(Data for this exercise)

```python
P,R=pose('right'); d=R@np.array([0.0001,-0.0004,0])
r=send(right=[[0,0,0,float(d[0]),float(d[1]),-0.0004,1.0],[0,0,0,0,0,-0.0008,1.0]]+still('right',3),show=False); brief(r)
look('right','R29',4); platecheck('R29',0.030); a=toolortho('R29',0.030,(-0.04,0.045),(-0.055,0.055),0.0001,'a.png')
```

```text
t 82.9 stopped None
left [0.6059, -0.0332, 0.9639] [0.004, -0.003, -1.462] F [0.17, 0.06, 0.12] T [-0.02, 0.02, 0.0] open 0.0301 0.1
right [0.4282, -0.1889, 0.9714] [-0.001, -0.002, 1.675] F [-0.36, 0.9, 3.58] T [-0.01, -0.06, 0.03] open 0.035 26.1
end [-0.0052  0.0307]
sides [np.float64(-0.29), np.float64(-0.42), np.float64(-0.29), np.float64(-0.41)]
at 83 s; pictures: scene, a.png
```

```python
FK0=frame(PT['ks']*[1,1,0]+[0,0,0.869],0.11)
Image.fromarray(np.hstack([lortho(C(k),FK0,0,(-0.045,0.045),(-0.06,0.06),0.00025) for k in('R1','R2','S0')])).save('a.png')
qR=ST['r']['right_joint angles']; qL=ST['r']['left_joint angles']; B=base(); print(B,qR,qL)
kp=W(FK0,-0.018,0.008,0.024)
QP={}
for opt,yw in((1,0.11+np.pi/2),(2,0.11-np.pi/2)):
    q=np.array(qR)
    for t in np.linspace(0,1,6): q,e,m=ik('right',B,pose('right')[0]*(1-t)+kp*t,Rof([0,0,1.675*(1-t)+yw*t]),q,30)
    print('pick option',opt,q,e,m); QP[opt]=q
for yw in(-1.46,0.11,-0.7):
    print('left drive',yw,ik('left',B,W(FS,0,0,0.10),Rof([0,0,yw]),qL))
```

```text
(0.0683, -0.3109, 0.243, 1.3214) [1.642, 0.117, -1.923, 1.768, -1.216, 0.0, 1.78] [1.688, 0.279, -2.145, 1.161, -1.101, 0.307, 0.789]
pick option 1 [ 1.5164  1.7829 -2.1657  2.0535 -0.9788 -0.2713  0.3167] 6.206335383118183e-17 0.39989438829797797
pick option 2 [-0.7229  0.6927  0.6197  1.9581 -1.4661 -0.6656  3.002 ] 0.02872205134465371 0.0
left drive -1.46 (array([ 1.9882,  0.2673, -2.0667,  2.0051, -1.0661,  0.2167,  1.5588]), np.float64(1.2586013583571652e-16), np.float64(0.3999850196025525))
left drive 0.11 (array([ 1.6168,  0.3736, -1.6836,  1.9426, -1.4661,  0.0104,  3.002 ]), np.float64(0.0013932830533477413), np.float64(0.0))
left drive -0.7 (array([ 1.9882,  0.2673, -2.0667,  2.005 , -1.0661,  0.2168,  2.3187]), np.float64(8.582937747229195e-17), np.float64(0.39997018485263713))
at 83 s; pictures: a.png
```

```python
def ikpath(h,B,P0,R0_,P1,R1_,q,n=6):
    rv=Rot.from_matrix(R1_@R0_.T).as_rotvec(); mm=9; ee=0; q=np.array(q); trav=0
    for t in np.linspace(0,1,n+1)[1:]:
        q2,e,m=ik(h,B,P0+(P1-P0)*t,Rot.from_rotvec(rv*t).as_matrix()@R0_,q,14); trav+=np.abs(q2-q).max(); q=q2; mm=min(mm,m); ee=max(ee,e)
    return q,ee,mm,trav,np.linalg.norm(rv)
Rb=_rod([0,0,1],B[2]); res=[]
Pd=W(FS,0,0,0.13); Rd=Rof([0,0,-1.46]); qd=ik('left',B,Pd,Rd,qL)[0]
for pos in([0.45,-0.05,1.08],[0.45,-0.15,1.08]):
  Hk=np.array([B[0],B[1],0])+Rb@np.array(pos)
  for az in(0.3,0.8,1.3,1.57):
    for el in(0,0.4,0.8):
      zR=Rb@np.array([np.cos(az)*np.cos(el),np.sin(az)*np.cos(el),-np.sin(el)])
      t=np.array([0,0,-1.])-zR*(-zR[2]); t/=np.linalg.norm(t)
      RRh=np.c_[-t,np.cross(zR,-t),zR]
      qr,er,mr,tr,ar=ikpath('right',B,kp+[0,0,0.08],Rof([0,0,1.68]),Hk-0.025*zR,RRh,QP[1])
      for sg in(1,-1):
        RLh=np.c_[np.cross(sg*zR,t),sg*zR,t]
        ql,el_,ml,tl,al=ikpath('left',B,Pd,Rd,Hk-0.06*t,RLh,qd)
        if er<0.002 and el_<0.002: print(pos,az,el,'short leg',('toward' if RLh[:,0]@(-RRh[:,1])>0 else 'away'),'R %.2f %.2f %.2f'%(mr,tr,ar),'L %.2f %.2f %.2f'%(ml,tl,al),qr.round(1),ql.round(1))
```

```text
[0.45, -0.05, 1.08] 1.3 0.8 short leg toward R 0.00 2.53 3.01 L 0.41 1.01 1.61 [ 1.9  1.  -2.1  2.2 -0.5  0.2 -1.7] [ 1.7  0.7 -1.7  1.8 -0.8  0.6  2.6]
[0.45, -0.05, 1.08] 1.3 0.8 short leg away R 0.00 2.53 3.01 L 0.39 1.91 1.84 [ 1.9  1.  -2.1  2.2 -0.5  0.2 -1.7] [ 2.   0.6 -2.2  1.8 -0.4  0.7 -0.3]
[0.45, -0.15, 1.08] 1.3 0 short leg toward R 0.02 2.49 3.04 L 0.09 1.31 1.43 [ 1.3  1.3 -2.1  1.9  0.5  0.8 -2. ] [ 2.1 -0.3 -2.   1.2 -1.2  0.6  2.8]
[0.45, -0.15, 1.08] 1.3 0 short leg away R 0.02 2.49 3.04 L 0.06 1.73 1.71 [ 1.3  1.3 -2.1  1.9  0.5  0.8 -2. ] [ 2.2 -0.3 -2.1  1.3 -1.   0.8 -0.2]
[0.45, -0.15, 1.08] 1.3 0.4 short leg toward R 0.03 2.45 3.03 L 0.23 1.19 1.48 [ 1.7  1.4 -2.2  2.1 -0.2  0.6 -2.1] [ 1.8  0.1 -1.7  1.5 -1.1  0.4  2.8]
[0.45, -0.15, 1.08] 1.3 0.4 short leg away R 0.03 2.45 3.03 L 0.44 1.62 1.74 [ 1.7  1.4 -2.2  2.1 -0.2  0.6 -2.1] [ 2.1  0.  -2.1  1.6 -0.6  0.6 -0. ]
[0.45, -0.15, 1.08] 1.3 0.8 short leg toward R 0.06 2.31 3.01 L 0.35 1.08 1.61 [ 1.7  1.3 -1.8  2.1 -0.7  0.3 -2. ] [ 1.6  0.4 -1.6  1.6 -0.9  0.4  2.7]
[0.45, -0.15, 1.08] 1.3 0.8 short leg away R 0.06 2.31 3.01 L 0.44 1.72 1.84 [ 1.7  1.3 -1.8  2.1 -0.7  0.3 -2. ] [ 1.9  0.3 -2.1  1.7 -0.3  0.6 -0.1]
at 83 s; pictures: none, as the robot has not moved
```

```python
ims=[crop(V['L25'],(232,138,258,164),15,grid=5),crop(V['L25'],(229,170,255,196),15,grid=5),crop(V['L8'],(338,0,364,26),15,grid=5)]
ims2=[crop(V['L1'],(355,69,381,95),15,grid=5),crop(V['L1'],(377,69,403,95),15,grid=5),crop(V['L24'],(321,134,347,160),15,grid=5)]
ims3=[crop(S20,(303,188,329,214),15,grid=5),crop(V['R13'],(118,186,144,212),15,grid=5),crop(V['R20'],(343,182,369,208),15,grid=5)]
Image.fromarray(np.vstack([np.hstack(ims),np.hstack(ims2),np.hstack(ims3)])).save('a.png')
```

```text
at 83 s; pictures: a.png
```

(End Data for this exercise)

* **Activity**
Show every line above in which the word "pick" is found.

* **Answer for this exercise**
    print('pick option',opt,q,e,m); QP[opt]=q
pick option 1 [ 1.5164  1.7829 -2.1657  2.0535 -0.9788 -0.2713  0.3167] 6.206335383118183e-17 0.39989438829797797
pick option 2 [-0.7229  0.6927  0.6197  1.9581 -1.4661 -0.6656  3.002 ] 0.02872205134465371 0.0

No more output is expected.